I don't want to derail de discussion, which seems interesting.
I just want to make a few points:
* Eglot catches `file://` URI references coming from the LSP server
and converts those -- and only those -- to file names. It uses
url-generic-parse for this. The function eglot--uri-to-path handles
a few more quirks but is not extraordinarily complex (about 15LOC).
* Eglot converts file names to URIs when it needs to tell the LSP
about the files it is managing. Here, too, conversion only happens
if the PATH argument is not already an URI, in which case nothing happens.
* This logic is fairly simple. Do you see anything to simplify in it, Michael?
Can `url-handlers` simplify the functions `eglot--uri-to-path` and
`eglot--path-to-uri`?
* I didn't mention that sometimes the "file names" are actually "trampish"

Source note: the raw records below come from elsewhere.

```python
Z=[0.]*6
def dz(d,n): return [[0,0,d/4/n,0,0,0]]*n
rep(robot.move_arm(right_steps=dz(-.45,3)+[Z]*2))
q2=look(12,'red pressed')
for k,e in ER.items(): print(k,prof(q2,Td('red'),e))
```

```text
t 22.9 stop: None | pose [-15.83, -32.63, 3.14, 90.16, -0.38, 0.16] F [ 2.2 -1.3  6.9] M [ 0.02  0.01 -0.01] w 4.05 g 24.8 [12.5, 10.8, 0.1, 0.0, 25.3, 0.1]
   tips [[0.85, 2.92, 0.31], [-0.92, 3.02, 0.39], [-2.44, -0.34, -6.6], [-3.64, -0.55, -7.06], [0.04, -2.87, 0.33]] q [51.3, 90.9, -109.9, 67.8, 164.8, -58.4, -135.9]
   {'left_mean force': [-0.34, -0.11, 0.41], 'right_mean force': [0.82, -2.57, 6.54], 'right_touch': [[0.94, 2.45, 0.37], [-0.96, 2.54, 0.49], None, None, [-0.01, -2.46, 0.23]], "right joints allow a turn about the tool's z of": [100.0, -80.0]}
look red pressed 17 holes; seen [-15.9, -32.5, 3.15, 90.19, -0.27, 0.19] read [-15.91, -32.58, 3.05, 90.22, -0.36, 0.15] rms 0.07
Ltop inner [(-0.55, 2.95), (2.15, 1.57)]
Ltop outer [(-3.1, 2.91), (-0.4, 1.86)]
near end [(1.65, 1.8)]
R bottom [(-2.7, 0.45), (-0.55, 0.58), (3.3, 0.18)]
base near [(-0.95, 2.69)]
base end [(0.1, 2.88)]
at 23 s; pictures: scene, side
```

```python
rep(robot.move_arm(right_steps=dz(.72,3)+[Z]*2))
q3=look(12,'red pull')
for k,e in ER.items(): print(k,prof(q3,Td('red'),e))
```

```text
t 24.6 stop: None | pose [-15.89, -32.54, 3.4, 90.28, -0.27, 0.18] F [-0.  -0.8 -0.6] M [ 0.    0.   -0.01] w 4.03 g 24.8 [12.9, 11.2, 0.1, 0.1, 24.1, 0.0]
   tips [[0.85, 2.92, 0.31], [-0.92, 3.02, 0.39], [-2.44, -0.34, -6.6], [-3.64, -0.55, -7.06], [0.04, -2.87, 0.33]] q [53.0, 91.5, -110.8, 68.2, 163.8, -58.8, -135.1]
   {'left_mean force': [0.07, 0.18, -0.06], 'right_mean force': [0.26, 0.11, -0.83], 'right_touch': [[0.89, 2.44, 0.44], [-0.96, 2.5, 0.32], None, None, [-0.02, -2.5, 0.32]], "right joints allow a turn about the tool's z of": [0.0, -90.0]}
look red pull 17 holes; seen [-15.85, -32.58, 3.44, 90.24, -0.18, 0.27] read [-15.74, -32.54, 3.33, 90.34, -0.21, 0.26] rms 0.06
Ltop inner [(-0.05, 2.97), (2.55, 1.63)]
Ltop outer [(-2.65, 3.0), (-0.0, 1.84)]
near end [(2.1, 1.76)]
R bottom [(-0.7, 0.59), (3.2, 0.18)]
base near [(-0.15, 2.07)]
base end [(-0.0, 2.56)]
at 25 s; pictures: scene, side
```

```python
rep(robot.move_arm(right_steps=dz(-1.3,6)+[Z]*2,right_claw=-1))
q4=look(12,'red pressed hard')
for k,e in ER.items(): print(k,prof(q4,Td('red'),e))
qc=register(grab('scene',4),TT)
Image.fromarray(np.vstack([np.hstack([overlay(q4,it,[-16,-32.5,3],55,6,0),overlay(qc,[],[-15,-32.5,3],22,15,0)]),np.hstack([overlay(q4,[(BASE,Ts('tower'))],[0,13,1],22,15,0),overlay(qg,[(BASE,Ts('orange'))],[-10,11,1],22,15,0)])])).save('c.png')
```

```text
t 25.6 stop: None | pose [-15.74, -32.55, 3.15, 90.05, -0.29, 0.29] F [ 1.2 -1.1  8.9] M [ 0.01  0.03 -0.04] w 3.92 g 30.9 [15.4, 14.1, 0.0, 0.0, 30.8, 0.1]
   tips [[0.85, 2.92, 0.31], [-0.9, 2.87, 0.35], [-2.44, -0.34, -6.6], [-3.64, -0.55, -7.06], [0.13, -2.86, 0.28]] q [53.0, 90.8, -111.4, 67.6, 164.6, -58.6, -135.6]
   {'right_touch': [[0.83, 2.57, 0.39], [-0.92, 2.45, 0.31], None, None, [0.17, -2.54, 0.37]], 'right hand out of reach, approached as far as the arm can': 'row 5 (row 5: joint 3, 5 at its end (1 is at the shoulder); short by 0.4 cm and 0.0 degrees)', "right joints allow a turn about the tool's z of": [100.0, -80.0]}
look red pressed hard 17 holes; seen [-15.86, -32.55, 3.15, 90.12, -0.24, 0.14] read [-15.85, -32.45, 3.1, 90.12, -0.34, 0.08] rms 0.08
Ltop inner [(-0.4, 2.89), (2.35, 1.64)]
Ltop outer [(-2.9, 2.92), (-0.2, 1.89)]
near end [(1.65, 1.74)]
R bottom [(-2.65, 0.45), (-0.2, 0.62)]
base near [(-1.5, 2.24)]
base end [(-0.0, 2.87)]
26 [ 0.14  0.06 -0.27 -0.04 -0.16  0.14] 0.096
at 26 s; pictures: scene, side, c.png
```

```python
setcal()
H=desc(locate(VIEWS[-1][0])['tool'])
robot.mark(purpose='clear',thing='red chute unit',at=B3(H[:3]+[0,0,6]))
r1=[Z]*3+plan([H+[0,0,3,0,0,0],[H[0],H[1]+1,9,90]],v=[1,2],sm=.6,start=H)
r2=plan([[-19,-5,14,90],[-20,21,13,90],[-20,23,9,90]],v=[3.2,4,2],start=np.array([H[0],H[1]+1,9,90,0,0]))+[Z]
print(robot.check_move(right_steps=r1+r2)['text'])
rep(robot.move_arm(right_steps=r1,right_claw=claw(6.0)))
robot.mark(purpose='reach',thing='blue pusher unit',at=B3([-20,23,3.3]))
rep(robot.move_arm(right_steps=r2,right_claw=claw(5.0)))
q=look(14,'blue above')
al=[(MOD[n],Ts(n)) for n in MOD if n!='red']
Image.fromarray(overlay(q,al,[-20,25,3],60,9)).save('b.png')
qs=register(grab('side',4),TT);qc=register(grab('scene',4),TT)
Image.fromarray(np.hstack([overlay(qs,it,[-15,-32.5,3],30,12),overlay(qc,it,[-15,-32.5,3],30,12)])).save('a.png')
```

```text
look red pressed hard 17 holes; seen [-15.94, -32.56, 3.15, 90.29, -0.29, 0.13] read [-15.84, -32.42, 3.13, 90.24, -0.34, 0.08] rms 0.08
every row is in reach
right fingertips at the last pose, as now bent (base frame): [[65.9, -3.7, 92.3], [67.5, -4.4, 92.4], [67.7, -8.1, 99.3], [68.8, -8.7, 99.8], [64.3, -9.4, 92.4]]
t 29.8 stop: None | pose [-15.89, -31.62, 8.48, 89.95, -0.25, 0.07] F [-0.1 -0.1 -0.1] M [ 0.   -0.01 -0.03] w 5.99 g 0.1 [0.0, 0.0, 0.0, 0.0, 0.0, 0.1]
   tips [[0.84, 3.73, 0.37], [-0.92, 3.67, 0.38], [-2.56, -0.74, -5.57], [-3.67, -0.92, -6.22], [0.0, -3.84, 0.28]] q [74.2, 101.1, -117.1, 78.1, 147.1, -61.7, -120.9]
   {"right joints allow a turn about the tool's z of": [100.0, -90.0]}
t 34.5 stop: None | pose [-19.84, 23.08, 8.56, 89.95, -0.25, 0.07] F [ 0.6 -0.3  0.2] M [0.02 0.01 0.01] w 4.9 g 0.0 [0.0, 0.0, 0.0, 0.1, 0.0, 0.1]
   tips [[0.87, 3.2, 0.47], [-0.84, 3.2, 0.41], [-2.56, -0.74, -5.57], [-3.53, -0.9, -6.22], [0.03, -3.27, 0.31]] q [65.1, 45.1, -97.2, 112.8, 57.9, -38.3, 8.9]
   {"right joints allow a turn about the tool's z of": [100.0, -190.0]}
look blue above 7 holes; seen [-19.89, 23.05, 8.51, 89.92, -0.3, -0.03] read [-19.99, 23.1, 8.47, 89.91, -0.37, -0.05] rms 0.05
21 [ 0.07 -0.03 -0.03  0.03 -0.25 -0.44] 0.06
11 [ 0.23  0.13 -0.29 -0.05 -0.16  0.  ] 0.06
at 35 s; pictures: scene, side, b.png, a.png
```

file names, depending on whether the M-x eglot command was invoked
in file being visited remotely by the TRAMP facility.
* The only thing that's outstanding in the discussion, as I follow it,
is that someone suggested that Eglot **warn the user** when the LSP
server communicates to us (Eglot) a URI scheme that is not known
by the current Emacs session, and as such `find-file` on it will fail.
* This is (or was) what Danny is asking for: A simple, robust way, for Eglot
code to ask the current Emacs session if this URI scheme is supported
downstream, and warn the user preemptively.
* If there's no excellent way to do the above, I think the code shouldn't
be changed. The user will eventually be confronted with the failure,
and once could argue that this moment is when she should be made
aware of the URI scheme that doesn't have a handler.